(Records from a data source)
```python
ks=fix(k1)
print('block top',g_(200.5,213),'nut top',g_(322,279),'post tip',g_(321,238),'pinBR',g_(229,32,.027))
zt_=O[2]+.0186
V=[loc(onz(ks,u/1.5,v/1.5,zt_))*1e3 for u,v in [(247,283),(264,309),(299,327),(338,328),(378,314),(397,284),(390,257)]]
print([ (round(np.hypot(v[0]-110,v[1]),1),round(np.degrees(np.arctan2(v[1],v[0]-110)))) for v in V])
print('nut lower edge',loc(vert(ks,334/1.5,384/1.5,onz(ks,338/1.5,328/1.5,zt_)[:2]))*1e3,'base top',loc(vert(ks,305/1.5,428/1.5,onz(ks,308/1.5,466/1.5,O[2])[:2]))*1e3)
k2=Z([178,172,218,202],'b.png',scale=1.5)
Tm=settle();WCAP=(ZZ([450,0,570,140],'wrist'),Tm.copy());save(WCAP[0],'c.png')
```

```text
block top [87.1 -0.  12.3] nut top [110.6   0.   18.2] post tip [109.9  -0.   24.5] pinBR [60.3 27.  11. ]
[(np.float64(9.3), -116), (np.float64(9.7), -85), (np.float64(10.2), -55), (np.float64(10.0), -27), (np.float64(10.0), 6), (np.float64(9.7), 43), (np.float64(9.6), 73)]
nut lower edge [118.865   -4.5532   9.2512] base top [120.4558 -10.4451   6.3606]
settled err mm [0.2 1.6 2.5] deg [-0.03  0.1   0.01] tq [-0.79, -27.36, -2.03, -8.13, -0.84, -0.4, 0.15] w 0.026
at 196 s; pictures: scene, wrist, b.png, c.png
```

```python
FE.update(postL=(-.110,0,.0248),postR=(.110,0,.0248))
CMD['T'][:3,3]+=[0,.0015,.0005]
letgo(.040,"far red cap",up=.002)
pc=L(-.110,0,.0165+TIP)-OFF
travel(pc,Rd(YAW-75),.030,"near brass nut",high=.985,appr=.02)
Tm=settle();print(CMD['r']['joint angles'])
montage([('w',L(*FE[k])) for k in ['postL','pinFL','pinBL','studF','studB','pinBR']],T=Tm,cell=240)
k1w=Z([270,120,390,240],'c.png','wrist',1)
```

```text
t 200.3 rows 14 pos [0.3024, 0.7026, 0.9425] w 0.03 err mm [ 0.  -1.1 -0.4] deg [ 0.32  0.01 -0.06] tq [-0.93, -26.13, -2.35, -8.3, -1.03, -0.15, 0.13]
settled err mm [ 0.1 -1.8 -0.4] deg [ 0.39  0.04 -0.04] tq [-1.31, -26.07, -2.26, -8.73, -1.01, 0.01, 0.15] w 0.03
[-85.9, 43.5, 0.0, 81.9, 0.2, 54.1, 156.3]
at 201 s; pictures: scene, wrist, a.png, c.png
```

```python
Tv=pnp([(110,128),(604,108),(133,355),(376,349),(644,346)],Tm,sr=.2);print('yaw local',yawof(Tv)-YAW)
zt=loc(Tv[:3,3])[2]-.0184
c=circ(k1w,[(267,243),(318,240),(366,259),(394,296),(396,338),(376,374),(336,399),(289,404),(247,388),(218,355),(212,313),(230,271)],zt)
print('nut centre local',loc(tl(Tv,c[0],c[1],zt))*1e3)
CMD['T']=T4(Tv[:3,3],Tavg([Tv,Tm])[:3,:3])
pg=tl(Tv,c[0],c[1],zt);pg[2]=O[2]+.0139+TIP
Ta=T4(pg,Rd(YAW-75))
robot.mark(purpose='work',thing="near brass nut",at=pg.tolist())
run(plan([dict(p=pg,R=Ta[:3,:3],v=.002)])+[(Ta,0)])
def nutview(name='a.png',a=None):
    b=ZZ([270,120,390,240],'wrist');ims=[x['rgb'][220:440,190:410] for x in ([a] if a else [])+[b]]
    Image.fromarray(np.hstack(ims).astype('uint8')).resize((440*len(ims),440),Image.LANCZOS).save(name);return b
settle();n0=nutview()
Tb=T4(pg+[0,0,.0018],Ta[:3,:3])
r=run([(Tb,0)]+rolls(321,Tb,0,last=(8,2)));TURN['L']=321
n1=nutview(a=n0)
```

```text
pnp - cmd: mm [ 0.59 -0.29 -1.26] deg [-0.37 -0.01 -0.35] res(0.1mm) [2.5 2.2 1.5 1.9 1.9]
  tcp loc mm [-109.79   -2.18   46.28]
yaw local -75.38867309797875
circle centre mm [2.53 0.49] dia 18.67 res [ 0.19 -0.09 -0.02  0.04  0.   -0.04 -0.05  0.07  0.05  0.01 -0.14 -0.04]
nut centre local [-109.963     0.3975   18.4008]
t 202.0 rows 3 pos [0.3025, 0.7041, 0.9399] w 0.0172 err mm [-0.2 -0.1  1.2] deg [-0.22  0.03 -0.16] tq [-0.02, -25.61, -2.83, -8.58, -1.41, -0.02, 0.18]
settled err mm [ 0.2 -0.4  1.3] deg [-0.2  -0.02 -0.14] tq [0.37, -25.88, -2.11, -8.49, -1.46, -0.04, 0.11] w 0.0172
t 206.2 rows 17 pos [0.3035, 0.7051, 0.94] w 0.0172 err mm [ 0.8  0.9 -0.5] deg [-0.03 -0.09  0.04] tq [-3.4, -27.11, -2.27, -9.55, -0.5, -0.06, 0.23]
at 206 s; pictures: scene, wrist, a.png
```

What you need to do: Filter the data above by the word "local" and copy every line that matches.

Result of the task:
Tv=pnp([(110,128),(604,108),(133,355),(376,349),(644,346)],Tm,sr=.2);print('yaw local',yawof(Tv)-YAW)
print('nut centre local',loc(tl(Tv,c[0],c[1],zt))*1e3)
yaw local -75.38867309797875
nut centre local [-109.963     0.3975   18.4008]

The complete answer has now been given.